Wiederum mehr Motivation spenden die sogenannten Daily bzw. Weekly Challenges. Darin spielt jeder für sich und versucht dabei die Ergebnisse der anderen Spieler zu schlagen. Im Grunde unterscheidet sich dieser Spielmodus, bis auf das Leaderboard, nicht von herkömmlichen Einzelspieler-Turnieren. Jeden Tag bzw. jede Woche warten neue Herausforderer auf euch.
Technik
Rory McIlroy PGA Tour basiert auf der beliebten Frostbite Engine 3, was den Entwicklern eindrucksvolle Grafikeffekte und knackige Texturen ermöglicht. Nie war ein Golfspiel optisch so einladend wie Electronic Arts neuester Streich. Zudem wurden einige Assets aus anderen EA-Titeln, wie etwa Battlefield „recycelt“ und in spannende Zusatz-Karten integriert. Für Battlefield-Fans ist es ein tolles Gefühl, einmal von einem gigantischen Kriegsschiff abzuschlagen. Auch wenn die Frostbite Engine zu Beginn recht eindrucksvoll wirken mag, darf man nicht zu viel erwarten. Charaktermodelle und Schauplätze sehen wirklich gut aus, aber der Titel leidet an störenden Popups. So ploppen kleinere Grasbüschel direkt vor eurer Nase auf. Das hat zwar keinen Einfluss auf den Spielfluss, ist aber keinesfalls schön.
Wie bei jeder anderen Sportart gibt es auch hier Kommentatoren. Die mögen zwar anfangs interessant wirken, nach einigen Stunden Spielzeit blendet man die Zwei aber bereits aus. Zudem verfügt Rory McIlroy PGA Tour lediglich über englische Sprachausgabe und Bildschirmtexte. Das könnte dem einen oder anderen Spieler sauer aufstoßen. Während dem Besuch auf dem Golfplatz, läuft ein eintöniger Soundtrack, der recht schnell im Hintergrund verschwindet. Umgebungsgeräusche, wie etwa Vogelgezwitscher, wirken sehr realistisch und sorgen zumindest akustisch für etwas Abwechslung.
Wie bereits anfangs erwähnt, verfügt der Titel über drei unterschiedliche Steuerungsmodelle.

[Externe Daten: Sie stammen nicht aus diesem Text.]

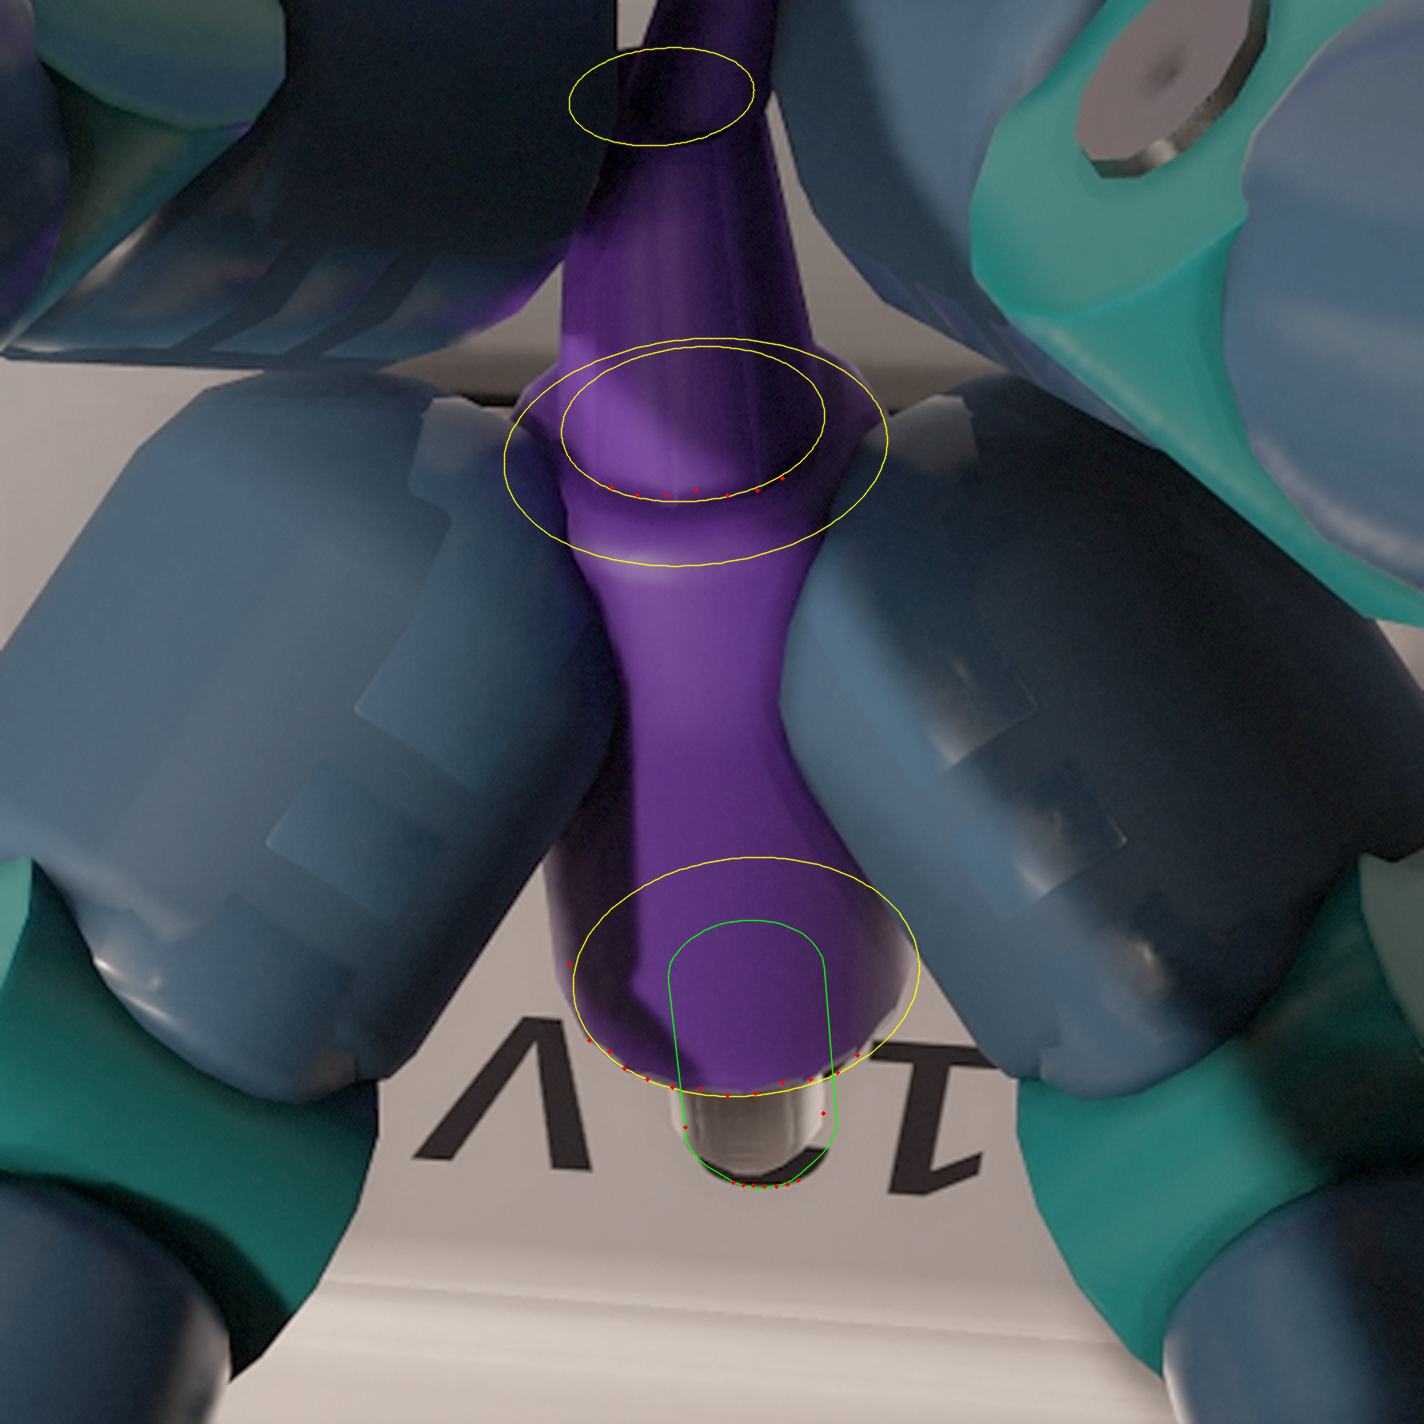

Arcade ist, wie der Name vielleicht vermuten lässt, für blutige Anfänger gedacht, die erst seit kurzer Zeit einen Controller bedienen. Klassisch bedient sich der altenbewährten Drei-Knopf-Technik. Beim Abschlagen wird ein Balken eingeblendet und je besser der gewünschte Bereich getroffen wird, desto präziser wird der Schlag. Zu guter Letzt wäre da noch Tour, dabei wird der linke Stick von hinten nach vorne geführt. Der Ball beschreibt dann die Flugkurve, die zuvor mit dem Stick ausgeführt wurde, vergleichbar der Board-Steuerung in EA’s Skate-Ablegern.
Performance- und Verbindungsprobleme
Kurz nach Release klagten Spieler in diverse Foren über teils starke Performance-Probleme. Fast drei Monate sind seit dem Erscheinungstag nun vergangen und wir können Entwarnung geben. Der Titel stürzte während unseres Tests weder ab, noch traten starke Ruckler auf, die die Spielbarkeit beeinflusst hätten, zumindest im Einzelspiel-Modus. Dennoch kam das Spiel stellenweise leicht ins Stottern, was sich mit etwas Optimierungsarbeit sicher beheben ließe.

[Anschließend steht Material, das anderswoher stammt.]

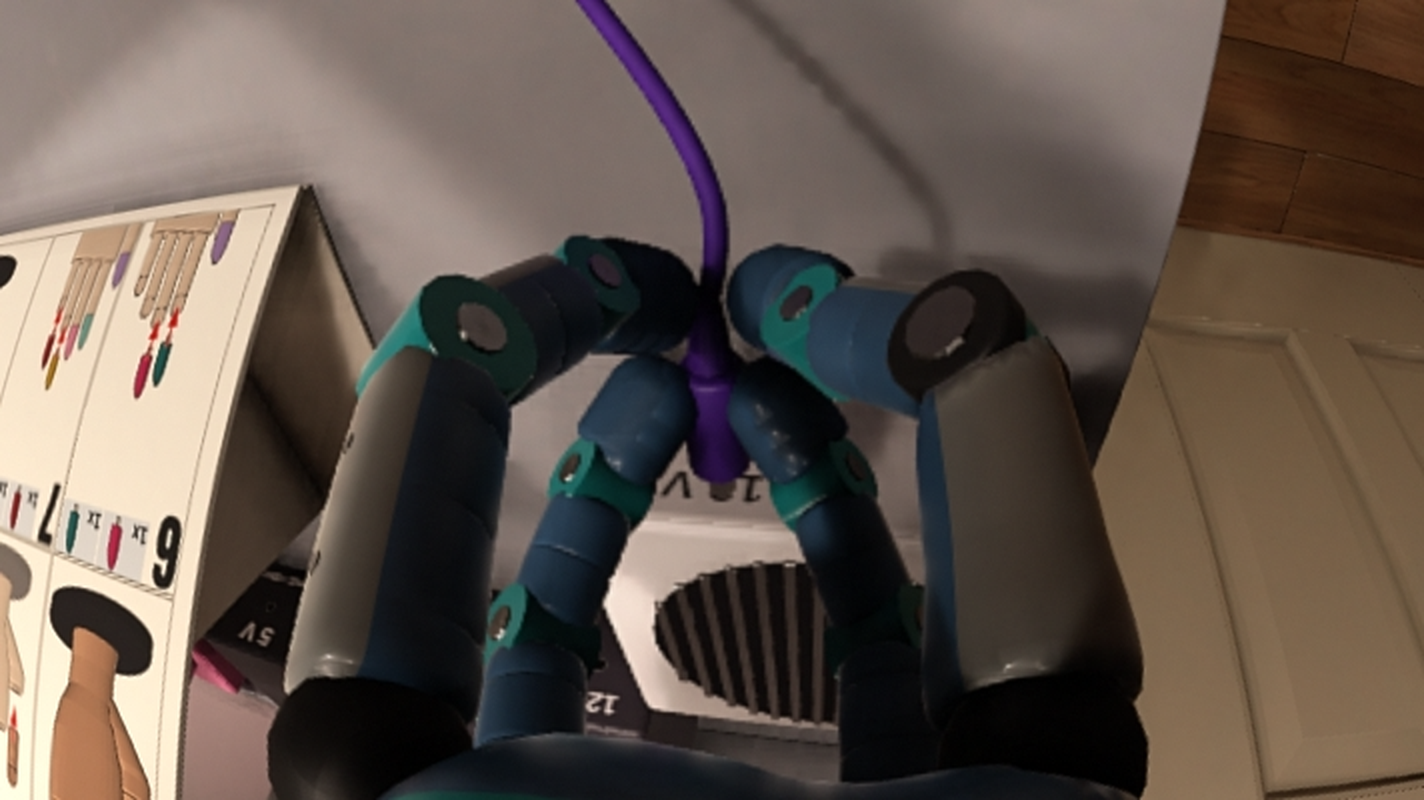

Zudem kam es während der Testzeit immer wieder zu Verbindungsabbrüchen zum EA-Server. Ruckelige Abschläge anderer Spieler und Fehler beim Übertragen der Ranglistenplatzierung waren die Folge. An der Serverstabilität muss definitiv noch gearbeitet werden. So ist der Spielspaß in der Online-Welt auf jeden Fall stark eingeschränkt.
Der Golfer und Sammler
So gut wie jeder aktueller Titel verfügt über sammelbare Erfolge (Achievements), so auch Rory McIlroy PGA Tour. Von einem „Hole in One“ über „Gewinne die U.S. Open“ bis hin zu „Erhalte 150 Sterne in den Night Club Challenges“ sind viele abwechslungsreiche Erfolge vertreten. Achievement-Jäger müssen einige Wochenenden investieren, um sie alle zu sammeln. Somit ist hier aber auch die Langzeitmotivation gesichert, die dafür sorgt, dass das Spiel doch nicht ganz so schnell in der Zimmerecke entschwindet.